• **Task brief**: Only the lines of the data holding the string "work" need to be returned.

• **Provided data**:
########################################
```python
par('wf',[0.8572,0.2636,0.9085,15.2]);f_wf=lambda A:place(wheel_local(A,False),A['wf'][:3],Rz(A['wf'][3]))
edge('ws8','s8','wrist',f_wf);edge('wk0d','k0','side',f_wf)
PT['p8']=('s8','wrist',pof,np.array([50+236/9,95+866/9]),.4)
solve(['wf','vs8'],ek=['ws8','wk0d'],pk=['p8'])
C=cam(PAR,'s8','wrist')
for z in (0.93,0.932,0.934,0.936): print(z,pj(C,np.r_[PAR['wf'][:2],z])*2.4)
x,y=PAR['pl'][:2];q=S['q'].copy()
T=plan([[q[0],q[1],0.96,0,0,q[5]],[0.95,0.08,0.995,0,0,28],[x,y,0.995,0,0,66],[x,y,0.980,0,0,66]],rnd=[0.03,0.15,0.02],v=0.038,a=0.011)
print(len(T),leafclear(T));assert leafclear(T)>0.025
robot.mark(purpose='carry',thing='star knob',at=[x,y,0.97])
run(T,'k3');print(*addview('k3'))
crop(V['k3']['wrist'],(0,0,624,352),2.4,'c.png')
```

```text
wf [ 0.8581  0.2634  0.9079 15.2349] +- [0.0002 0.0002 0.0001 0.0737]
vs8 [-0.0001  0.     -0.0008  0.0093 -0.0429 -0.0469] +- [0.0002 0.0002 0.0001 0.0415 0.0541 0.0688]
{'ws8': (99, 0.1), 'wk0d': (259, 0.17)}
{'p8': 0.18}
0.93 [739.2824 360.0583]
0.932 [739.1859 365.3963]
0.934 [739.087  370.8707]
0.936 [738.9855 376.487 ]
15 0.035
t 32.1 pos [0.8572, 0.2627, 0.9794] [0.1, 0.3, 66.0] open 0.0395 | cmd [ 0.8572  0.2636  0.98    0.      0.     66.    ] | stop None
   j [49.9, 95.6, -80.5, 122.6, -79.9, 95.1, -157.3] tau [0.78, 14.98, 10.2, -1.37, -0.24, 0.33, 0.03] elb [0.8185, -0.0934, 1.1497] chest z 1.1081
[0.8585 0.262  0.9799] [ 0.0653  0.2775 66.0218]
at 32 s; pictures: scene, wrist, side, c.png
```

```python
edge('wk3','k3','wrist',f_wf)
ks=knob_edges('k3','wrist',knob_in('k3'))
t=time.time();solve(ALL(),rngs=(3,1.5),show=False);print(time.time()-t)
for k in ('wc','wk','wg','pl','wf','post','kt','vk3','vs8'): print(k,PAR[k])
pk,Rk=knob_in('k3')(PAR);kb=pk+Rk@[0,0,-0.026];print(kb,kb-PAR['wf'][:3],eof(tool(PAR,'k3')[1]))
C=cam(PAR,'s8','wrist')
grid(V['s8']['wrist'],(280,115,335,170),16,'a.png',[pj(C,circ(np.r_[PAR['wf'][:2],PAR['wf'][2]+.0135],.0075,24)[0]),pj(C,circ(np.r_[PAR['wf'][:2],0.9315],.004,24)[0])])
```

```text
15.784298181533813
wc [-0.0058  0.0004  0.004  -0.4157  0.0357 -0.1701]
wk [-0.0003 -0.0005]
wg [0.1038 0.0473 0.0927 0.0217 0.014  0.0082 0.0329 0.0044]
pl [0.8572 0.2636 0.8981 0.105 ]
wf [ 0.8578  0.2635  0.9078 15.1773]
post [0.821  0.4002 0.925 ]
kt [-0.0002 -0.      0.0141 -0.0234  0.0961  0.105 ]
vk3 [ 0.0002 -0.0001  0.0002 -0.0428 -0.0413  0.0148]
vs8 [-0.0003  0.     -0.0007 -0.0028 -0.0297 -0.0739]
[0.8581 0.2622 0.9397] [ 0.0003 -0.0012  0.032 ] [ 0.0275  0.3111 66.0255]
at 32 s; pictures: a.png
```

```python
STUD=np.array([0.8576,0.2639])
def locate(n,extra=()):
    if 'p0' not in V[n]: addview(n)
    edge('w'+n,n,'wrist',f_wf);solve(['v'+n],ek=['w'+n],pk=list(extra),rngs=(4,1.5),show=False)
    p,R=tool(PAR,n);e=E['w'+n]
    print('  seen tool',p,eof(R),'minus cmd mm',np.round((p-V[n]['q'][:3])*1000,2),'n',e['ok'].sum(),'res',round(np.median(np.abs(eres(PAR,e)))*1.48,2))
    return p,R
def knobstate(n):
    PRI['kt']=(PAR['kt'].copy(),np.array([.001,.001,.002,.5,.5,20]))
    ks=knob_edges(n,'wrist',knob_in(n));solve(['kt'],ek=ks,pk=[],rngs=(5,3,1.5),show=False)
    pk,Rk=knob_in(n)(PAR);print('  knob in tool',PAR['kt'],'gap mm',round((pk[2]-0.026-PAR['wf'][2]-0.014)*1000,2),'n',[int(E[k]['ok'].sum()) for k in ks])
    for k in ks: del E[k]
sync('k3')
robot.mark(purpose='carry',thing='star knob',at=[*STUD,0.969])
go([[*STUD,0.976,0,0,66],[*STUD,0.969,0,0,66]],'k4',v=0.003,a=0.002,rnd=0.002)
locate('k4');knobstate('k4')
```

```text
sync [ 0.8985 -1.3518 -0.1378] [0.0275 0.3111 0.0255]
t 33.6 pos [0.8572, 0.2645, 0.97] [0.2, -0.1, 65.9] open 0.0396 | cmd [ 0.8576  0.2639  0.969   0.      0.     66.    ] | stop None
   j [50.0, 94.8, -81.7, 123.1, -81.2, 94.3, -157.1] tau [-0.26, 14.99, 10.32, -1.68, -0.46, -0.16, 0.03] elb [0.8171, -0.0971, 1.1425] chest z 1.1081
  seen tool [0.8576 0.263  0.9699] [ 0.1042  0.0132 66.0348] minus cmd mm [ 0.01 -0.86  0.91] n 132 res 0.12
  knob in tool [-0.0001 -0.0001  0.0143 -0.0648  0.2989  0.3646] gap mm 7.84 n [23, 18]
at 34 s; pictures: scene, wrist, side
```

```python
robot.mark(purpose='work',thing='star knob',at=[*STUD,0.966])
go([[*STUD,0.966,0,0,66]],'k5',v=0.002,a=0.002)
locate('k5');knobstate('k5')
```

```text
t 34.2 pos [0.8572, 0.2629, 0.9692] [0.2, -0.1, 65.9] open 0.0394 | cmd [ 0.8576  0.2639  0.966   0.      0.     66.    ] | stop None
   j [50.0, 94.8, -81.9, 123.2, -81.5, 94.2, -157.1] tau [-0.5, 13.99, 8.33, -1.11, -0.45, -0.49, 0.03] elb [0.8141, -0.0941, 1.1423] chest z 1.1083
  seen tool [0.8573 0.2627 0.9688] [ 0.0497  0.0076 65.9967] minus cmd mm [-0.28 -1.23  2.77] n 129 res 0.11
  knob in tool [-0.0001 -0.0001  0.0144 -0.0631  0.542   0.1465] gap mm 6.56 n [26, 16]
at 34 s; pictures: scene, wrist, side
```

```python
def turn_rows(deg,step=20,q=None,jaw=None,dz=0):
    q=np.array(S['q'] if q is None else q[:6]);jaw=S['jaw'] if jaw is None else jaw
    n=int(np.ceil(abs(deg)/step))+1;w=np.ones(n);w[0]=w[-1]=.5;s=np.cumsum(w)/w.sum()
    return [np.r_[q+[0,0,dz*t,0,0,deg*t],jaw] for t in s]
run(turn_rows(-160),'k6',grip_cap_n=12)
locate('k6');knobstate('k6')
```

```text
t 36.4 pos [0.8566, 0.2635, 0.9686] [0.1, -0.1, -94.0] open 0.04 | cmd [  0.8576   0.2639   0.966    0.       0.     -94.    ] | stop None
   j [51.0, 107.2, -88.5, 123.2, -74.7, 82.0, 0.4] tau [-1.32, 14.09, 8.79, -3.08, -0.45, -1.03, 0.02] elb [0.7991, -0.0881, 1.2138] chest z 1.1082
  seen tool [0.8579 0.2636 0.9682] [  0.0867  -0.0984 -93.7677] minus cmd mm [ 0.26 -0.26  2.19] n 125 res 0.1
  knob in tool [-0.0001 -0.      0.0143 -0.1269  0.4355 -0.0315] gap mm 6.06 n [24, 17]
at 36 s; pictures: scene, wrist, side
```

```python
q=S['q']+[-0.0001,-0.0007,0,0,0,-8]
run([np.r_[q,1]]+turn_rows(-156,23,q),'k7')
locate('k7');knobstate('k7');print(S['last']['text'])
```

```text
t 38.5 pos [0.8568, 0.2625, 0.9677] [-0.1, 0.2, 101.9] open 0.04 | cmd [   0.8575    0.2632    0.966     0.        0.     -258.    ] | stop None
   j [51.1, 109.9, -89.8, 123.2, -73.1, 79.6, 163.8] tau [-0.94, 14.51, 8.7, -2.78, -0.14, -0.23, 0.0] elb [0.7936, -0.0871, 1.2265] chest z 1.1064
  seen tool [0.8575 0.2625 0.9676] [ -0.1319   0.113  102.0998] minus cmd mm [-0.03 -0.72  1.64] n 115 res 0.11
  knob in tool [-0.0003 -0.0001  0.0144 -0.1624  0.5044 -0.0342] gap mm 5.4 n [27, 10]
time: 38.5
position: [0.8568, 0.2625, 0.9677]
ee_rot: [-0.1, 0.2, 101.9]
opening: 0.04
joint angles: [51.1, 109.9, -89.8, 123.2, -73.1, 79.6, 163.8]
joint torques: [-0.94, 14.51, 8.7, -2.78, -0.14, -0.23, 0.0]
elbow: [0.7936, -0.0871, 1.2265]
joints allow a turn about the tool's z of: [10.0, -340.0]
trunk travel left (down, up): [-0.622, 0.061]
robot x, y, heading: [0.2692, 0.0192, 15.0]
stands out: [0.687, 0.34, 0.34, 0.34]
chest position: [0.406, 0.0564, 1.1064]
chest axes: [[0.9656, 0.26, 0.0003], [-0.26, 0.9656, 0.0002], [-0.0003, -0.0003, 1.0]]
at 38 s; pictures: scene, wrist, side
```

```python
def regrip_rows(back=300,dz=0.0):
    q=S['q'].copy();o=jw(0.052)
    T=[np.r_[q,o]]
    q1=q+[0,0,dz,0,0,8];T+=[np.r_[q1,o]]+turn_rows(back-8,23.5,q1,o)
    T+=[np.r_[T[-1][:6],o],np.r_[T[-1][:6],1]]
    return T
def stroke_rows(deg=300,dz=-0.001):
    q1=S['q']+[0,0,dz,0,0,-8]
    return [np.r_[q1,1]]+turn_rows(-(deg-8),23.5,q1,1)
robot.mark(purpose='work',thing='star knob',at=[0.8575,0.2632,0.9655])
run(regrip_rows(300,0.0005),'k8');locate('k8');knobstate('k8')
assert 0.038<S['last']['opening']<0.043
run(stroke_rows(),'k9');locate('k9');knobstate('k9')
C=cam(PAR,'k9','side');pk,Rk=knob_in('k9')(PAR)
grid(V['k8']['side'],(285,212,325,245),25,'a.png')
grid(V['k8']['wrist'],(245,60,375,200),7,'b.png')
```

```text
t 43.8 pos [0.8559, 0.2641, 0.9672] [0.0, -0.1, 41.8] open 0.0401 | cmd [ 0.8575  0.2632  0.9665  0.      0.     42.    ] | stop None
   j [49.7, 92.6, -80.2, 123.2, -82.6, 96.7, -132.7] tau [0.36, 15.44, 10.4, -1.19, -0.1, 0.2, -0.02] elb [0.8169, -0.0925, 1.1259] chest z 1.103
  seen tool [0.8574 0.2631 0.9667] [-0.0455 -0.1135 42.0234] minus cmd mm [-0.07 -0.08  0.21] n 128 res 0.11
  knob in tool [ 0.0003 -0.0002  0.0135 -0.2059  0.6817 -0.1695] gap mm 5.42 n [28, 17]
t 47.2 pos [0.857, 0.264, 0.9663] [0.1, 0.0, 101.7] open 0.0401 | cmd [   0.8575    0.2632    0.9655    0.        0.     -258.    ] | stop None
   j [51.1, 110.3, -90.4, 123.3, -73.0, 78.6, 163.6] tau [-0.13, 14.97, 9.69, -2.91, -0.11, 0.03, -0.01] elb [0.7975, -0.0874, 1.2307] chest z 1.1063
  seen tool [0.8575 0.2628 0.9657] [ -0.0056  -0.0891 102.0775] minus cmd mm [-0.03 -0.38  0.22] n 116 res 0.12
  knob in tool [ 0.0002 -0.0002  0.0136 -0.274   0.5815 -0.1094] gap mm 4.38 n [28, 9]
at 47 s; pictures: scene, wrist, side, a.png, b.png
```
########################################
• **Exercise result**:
robot.mark(purpose='work',thing='star knob',at=[*STUD,0.966])
robot.mark(purpose='work',thing='star knob',at=[0.8575,0.2632,0.9655])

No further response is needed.